Life’s a Beach, even downtown

The NCC is responsible for most of what is good and attractive in Ottawa.

In the process of delivering the nice stuff, the NCC relies on government ownership of the property. Alas, the Law of Unintended Consequences comes into play. Measures intended to promote access to the waterfronts end up cutting them off, “public” space is too often “dead” space.

The introduction of a new urban beach in downtown Ottawa might go a long way to rectifying this. The beach, between Ottawa U and the canal, on the east side of the Corktown Bridge (not to be confused with Corkstown Road, which is way far away), is now taking shape.

I could smell the new-sawn wood before I could see the patio structure. I must confess to being amazed that the patio was so large and elaborate, for a temporary structure. There is some serious money going into this pop-up canal side experiment in urban recreation. I hope it can be easily dismantled in September and resurrected next year.

Closer , the nicely trimmed overhead beams can be appreciated, and the food vending wagon identified. I hope they are licensed to sell beer, both for the popularity of the beach and its financial success…

At the present looks, it will be a very sunny deck. Note also the nice glass railings, in order to not block the view of the soupy Rideau.

Is not worth pondering for a moment that in a city surrounded by major and minor rivers and lakes, we are creating an artificial beach?

Near the back of the patio was a minor forest of fences, presumably for the food waste, plastic cups, and human waste (go huts, not sloshed citizens).

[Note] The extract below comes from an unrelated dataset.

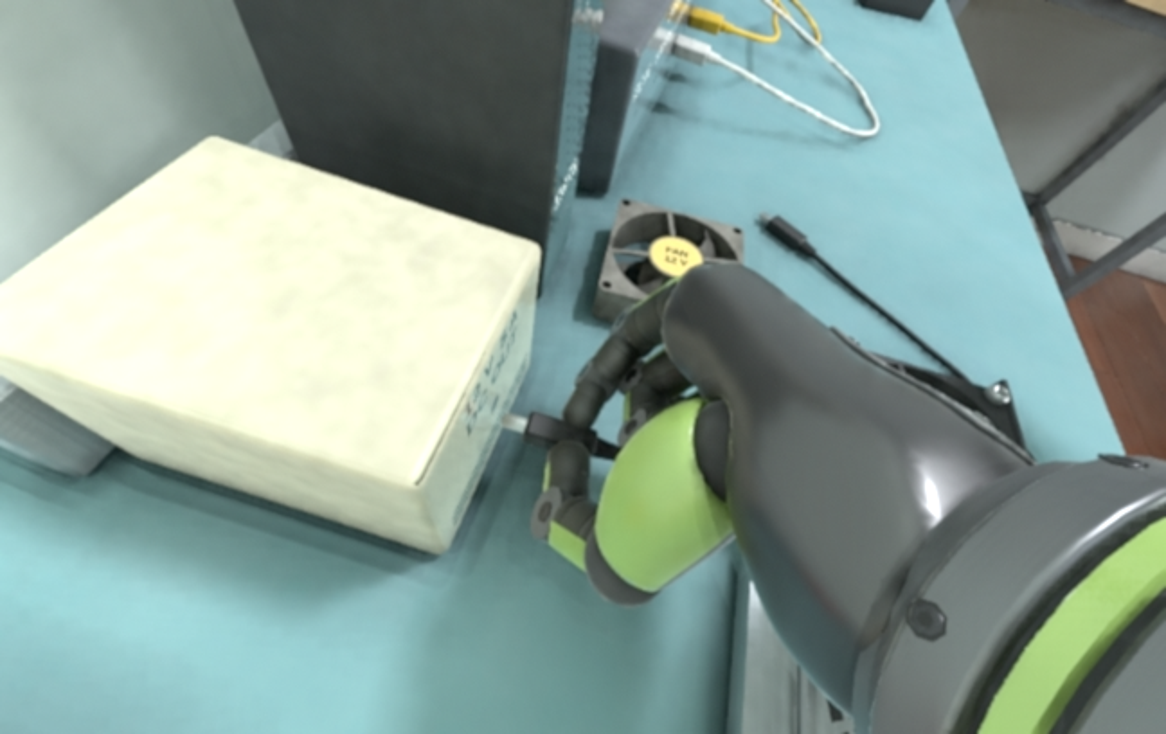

The beach itself was surprisingly modest. Big enough for a beach volleyball tourney for sure, or beach badminton, and maybe even toasting some flesh. But the money is in the patio and not the beach.

The patio is certainly welcome. For all the “public space” along the canals and waterways, there are surprisingly few places to go for dinner. The Westboro Yacht Club is unpretentious and affordable. I took guests to the Canal Ritz on the weekend, and found the patio delightful, without so much as a bike path between it and the water, but O La La one pays a handsome price for the privilege.

Where else should the NCC or Ottawa be encouraging cafes?

24 thoughts on “Life’s a Beach, even downtown

  1. I agree — that’s a nice patio. But, I’m sorry, I get “sandbox” more than “beach” when I look at that photo. And everything is so neat and squared off. The Parisian “beach” seemed a little more chaotic, people didn’t mind sand spilling all over the place. Keep on missin’ the point NCC!

  2. I like this! …..but if temporary, why wasn’t it built at the beginning of summer (March 17th) instead of July? They’ve already missed out on 3.5 months of great weather! Being near the University, I can only hope they serve beer so that it provides a spring break sort of experience for those people that are young enough to participate in such a venue. Sadly, those days for me were about a decade ago.

  3. According to the entrepreneur setting this up – who was interviewed on CBC last month – it will be licensed, and the deal with the NCC is for three summers. There will be staff at the “beach” renting out chairs and umbrellas, but yeah, you can see that the patio (and the alcohol revenue that comes with it) is the real focus here. And good on the NCC for baby steps!
    As for other places to help Ottawa’s waterfronts come alive with some focused commercial activity, I would *love* to brainstorm on that. For starters, here are some waterfront attractions we’ve lost along the way – including a real beach an easy walk from downtown.

  4. The NCC prevents waterfront development. Which is what you’re looking for.

    And given their stellar track record in other areas, (“Lebreton redevelopment for the Centennial. Well, maybe the Bicentennial”) it’s odd that you’d be singing their praises.

  5. David: I can sing NCC praises because the other significant party — the city — accomplishes much less and rarely considers the long term. Most of the “nice” things in Ottawa are not provided by the city, and it isn’t simply that the NCC got their first. The City never tried.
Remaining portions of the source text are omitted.